Thanks for this well written article.
September 25, 2014 at 7:48 PM
Blogger Tony Daniels said...
Strictly speaking, there can only "appear" to be an attachment to emptiness. Any kind of attachment requires a subject as the knower who attaches to and identifies with an object as the known. This is duality. Emptiness as a direct knowing, when the personal "I" dissolves, can have no such subject/object relationship because it stands alone and is untainted by mind and objects of perception. In the case of genuine self realization, and by that I mean when the cave of non duality is recognized as your true nature, if there follows less interest in relationships and a disengagement with the world, then so be it. This is covered extensively in the traditional teachings. Ramana Maharshi was a prime example of someone who spent many years in solitude and is recognized as a great sage representing just that practice and philosophy with which you identify. Why is this such an issue for western thinkers who seem to want to both live in the cave and continue to cling to the world? The meeting and synthesis of eastern spirituality and western psychotherapy is not adding to knowledge and understanding, but causing confusion.

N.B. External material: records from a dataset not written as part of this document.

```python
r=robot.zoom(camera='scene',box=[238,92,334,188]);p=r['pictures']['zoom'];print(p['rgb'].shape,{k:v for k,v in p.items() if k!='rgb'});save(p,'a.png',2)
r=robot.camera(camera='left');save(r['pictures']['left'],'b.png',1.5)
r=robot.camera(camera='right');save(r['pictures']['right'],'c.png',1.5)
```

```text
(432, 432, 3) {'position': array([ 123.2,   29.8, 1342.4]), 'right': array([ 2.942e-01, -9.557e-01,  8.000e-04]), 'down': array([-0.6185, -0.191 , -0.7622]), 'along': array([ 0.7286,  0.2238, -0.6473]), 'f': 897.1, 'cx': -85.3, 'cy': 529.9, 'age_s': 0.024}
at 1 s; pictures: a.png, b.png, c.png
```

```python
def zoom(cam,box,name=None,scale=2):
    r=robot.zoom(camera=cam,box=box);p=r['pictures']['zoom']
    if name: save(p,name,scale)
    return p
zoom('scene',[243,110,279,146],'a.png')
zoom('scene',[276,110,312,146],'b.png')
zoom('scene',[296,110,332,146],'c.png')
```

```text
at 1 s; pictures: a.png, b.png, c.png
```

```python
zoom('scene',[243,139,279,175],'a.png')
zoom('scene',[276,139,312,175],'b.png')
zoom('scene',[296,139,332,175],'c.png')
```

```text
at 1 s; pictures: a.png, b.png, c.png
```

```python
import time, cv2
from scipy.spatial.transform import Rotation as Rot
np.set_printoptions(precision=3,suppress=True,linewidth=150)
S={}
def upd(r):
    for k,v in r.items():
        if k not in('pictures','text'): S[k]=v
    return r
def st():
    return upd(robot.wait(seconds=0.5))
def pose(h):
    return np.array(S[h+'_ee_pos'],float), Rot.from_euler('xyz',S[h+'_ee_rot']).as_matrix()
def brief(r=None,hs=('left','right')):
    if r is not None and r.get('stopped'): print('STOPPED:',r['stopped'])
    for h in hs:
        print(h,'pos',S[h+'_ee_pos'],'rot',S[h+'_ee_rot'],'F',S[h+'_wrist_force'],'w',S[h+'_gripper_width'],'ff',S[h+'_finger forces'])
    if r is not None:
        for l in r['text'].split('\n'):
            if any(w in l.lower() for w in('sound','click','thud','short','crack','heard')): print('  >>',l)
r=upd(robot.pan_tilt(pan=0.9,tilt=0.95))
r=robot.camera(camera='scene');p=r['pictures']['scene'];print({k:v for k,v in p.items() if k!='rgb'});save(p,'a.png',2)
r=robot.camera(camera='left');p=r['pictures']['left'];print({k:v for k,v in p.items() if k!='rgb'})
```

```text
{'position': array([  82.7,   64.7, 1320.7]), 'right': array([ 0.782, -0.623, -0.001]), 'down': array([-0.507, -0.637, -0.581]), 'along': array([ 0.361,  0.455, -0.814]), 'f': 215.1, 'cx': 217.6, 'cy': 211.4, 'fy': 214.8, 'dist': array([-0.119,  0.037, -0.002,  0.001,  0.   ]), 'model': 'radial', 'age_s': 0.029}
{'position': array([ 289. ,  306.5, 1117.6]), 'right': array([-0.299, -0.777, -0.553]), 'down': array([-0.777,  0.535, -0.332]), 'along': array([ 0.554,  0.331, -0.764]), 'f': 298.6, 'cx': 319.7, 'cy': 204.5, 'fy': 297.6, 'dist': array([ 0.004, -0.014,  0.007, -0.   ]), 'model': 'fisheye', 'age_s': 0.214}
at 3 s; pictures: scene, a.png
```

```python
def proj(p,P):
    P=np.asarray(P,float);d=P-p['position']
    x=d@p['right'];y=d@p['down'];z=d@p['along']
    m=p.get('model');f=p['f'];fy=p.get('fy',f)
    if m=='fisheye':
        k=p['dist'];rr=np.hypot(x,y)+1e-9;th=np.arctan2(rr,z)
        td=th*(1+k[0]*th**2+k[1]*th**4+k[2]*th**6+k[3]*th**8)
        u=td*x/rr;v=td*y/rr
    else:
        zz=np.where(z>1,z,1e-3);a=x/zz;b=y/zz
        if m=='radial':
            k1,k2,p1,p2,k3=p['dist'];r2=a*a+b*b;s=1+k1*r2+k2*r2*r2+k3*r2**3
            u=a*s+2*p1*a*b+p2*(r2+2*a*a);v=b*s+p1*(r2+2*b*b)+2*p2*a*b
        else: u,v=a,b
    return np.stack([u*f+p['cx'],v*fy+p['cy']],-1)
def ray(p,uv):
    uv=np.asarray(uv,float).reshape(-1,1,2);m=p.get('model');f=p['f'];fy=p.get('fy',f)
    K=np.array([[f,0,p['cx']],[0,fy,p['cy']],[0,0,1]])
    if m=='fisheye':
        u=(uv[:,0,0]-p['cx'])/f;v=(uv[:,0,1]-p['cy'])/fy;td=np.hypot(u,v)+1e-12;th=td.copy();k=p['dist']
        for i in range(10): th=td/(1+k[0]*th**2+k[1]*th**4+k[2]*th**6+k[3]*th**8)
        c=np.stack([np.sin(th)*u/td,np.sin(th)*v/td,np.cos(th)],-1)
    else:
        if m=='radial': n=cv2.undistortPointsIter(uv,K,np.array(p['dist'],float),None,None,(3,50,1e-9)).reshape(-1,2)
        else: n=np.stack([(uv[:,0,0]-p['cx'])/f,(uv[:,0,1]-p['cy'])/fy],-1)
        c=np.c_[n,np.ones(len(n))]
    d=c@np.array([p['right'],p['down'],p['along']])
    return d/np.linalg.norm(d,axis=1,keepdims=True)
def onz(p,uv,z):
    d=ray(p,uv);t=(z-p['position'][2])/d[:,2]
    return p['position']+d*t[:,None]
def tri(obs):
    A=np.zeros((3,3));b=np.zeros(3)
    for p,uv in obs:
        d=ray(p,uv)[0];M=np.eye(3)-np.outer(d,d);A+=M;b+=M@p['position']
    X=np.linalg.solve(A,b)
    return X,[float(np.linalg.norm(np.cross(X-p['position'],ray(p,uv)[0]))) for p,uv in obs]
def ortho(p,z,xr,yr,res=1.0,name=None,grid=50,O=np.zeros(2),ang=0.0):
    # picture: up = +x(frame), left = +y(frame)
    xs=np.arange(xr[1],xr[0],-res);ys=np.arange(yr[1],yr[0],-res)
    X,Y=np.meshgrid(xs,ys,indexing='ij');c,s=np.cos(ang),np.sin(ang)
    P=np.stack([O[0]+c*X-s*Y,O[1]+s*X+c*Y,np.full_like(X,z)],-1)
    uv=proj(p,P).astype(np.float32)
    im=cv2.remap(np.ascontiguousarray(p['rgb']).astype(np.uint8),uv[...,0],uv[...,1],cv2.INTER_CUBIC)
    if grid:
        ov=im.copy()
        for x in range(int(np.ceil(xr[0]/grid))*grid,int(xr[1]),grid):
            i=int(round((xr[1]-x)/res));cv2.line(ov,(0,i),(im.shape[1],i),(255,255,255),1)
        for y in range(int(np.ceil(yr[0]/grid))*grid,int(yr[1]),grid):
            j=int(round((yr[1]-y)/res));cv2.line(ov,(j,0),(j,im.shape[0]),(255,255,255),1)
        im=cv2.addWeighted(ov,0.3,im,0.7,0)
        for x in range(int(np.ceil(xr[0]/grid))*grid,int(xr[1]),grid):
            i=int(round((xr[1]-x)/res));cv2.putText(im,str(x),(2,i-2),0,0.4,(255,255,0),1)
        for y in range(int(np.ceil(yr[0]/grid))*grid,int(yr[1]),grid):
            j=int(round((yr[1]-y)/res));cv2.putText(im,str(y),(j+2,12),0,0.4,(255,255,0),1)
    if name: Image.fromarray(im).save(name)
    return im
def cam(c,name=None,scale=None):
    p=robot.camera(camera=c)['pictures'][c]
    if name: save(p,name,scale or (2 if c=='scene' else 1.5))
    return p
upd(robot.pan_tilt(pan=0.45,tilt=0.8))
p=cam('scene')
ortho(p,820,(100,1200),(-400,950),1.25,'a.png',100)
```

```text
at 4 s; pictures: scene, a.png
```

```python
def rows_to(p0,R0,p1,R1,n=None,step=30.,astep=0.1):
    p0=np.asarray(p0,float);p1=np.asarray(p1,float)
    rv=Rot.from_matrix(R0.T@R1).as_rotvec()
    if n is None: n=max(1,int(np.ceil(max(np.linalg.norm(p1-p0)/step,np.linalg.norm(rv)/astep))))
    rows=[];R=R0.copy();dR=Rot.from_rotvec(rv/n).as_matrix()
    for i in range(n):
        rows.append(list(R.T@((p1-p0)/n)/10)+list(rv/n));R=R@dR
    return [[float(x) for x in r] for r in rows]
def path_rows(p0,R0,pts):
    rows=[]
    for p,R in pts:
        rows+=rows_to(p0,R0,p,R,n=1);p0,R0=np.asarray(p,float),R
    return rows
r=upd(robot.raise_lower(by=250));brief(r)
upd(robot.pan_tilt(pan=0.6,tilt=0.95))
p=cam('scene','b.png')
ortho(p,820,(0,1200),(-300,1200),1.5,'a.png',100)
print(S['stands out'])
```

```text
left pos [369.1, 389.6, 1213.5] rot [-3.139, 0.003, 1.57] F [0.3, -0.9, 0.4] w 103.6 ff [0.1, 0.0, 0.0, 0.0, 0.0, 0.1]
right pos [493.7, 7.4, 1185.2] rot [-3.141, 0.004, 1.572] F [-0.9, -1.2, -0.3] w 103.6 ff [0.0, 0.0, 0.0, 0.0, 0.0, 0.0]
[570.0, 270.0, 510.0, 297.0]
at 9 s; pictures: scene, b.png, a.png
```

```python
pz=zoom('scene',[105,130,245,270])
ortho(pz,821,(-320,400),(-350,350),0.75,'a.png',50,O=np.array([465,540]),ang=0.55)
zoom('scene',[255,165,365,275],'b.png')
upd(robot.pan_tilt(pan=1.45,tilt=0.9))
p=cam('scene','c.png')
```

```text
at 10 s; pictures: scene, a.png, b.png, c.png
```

The truth is that there are as many ways to live in the world as there are realized beings. Some prefer a reclusive lifestyle while others prefer to be active in society. Self realization is to know that this emptiness, this silent unbounded, undifferentiated awareness is your true nature. It is both empty and full and expresses itself naturally and spontaneously from unity to diversity through mind, body and world, but without attachment in the egoless state. It is not extinction. It is sat chit ananda. It is effortless and choiceless. To be established in that silence is the end of seeking. But something continues to expand and grow as an infinite expression of the silence within. And that is reflected in whatever way you choose to engage with the world. Once you have found peace, you can never surrender it as you suggest. True realization is irreversible.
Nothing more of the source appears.